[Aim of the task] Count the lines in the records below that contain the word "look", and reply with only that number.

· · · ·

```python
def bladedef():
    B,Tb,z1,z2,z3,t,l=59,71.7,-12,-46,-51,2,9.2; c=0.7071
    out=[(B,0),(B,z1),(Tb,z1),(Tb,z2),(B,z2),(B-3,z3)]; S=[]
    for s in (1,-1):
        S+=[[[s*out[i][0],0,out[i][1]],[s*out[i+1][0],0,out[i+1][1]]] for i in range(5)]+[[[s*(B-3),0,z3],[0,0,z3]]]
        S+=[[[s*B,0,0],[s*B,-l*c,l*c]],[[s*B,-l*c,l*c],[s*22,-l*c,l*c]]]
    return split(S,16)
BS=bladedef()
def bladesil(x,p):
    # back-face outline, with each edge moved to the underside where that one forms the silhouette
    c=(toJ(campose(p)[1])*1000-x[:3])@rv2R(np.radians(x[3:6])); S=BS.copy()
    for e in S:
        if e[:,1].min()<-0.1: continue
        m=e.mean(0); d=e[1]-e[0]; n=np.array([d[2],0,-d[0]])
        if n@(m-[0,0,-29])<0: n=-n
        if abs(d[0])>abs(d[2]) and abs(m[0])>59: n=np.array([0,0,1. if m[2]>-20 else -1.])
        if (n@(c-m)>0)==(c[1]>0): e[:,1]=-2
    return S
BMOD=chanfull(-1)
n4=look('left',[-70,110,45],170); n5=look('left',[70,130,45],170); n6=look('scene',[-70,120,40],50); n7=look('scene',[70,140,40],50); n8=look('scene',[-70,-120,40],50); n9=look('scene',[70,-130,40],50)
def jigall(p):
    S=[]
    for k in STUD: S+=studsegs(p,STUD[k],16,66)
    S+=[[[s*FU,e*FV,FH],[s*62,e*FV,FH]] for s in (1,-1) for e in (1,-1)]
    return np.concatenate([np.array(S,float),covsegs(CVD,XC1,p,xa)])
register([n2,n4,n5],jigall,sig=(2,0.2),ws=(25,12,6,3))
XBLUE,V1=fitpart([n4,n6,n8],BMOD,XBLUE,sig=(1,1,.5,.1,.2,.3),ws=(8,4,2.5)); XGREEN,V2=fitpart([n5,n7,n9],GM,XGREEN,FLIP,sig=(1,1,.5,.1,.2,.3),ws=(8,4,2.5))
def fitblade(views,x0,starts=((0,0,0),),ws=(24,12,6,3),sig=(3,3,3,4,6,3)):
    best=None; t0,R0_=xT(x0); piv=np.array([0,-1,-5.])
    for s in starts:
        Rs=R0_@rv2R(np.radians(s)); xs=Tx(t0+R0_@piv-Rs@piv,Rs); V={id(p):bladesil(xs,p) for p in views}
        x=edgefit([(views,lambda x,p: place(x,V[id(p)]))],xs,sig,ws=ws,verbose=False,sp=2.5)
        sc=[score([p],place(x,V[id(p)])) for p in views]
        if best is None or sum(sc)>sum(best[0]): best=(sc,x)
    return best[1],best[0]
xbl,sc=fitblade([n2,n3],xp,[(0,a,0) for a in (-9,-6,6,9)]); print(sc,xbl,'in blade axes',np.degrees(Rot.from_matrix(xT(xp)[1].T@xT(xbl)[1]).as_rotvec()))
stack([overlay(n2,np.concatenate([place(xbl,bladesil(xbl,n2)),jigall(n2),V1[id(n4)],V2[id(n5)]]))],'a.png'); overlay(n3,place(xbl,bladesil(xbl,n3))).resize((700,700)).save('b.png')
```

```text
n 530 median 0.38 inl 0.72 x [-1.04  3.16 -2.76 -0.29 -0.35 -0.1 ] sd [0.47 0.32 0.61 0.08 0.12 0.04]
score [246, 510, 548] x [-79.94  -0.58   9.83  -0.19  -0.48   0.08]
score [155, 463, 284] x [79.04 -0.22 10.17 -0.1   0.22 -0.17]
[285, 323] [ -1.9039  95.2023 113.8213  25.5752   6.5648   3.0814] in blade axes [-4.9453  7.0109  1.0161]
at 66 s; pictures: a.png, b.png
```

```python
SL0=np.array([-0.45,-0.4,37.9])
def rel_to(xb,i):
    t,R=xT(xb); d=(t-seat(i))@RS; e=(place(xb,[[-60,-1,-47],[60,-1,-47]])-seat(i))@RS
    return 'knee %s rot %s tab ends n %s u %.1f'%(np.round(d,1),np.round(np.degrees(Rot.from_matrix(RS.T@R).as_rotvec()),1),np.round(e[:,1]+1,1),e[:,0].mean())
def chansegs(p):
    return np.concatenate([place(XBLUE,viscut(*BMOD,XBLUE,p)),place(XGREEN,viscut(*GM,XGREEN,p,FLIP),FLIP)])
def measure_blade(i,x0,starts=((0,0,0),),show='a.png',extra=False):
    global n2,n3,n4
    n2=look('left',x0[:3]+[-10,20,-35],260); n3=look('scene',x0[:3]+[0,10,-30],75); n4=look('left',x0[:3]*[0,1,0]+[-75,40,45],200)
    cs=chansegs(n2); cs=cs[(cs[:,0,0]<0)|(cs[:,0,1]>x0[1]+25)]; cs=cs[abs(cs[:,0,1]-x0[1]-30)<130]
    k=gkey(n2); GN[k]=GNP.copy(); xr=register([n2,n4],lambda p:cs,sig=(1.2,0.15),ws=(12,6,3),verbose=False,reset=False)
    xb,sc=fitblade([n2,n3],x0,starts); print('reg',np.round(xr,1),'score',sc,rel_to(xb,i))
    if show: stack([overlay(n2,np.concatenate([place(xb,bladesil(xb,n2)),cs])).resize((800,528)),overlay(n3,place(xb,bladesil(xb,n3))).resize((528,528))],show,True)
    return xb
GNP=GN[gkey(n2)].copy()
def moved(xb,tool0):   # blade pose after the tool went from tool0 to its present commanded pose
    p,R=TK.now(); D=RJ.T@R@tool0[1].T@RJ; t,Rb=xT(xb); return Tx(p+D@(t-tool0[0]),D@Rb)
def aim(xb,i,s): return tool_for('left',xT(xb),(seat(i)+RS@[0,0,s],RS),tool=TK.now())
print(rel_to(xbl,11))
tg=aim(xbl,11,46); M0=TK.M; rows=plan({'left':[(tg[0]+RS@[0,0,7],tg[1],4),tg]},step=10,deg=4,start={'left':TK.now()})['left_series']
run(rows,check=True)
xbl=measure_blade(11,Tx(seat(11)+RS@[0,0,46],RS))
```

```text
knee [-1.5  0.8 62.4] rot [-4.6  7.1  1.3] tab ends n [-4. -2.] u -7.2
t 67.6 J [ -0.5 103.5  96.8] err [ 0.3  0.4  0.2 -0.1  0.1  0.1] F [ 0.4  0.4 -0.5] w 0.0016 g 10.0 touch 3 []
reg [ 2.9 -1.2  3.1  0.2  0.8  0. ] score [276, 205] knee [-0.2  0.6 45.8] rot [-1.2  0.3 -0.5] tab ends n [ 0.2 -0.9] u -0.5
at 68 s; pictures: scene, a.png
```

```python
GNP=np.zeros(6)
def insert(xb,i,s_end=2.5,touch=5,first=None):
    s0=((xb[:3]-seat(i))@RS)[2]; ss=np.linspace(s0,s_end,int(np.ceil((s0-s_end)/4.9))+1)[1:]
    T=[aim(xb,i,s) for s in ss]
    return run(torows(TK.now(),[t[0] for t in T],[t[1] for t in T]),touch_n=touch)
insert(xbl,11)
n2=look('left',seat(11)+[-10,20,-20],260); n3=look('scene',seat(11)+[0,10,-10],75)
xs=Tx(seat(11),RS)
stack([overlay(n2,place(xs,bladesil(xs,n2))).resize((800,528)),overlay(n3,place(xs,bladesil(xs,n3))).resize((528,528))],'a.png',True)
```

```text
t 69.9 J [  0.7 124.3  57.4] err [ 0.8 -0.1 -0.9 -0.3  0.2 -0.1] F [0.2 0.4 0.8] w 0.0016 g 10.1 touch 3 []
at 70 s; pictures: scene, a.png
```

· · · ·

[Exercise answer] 3